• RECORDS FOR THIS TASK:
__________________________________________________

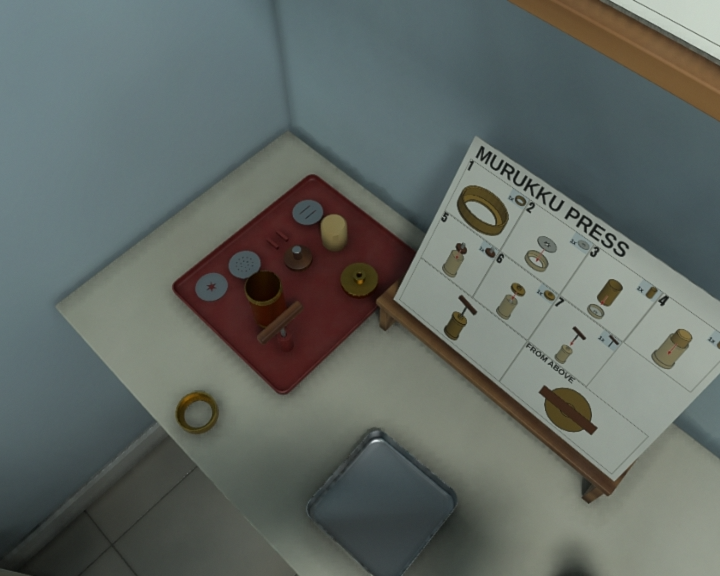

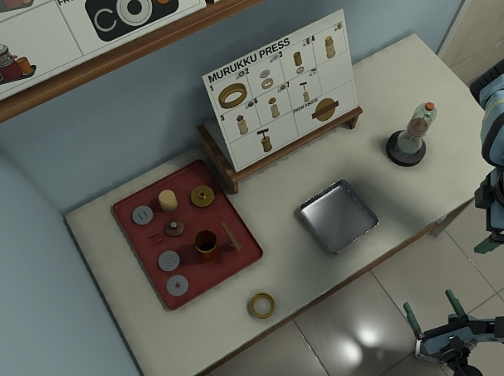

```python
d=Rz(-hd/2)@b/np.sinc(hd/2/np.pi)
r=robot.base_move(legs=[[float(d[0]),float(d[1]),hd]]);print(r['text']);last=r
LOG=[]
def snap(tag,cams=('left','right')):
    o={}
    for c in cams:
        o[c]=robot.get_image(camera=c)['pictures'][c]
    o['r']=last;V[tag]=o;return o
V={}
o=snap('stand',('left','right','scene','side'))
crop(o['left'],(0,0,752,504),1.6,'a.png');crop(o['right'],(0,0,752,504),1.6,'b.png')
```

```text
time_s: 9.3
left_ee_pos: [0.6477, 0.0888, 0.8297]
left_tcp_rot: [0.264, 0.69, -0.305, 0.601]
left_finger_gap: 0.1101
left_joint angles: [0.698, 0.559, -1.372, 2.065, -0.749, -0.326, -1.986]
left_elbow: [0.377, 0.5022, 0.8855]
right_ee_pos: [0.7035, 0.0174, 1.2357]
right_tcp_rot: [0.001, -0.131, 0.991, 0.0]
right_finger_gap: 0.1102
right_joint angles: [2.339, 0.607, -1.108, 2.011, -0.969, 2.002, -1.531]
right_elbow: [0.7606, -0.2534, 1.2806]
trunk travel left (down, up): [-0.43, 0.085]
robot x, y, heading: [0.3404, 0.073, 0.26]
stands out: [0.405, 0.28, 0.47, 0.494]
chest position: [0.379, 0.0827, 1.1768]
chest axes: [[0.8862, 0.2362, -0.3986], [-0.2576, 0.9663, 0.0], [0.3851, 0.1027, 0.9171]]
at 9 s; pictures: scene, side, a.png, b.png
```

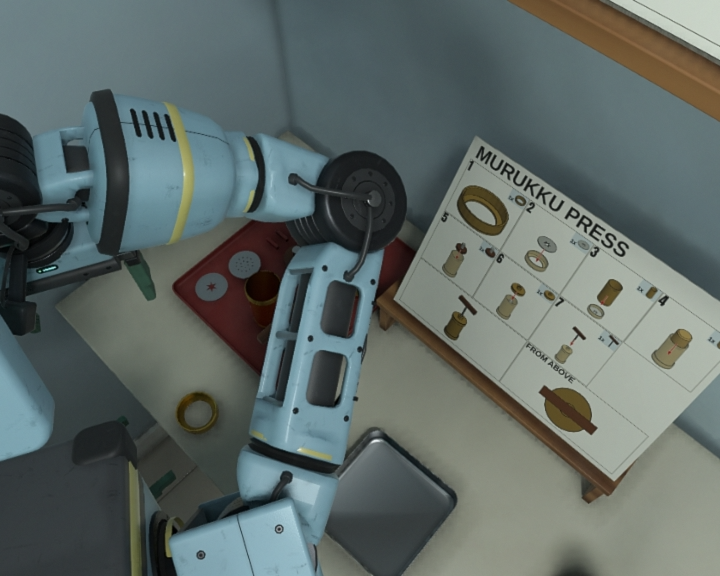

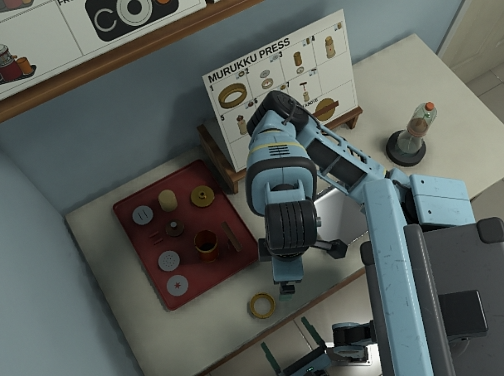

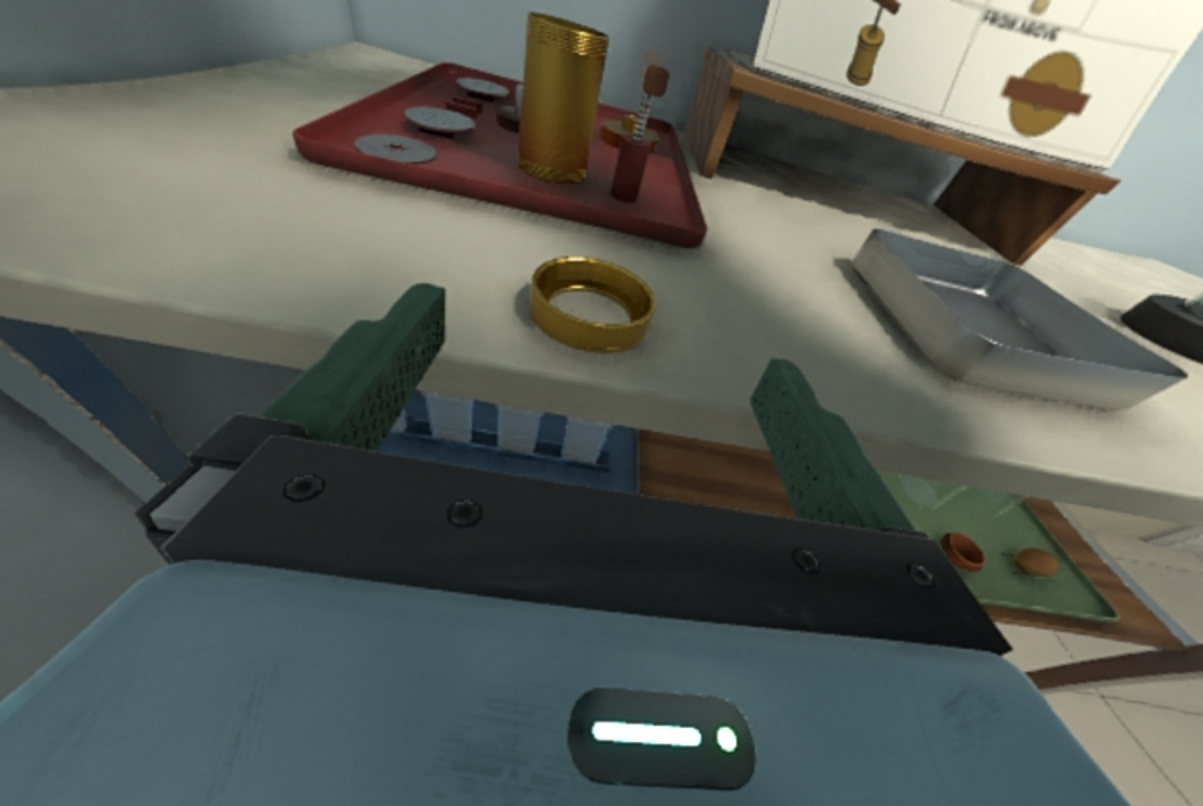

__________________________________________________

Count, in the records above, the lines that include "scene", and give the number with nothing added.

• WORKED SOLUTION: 2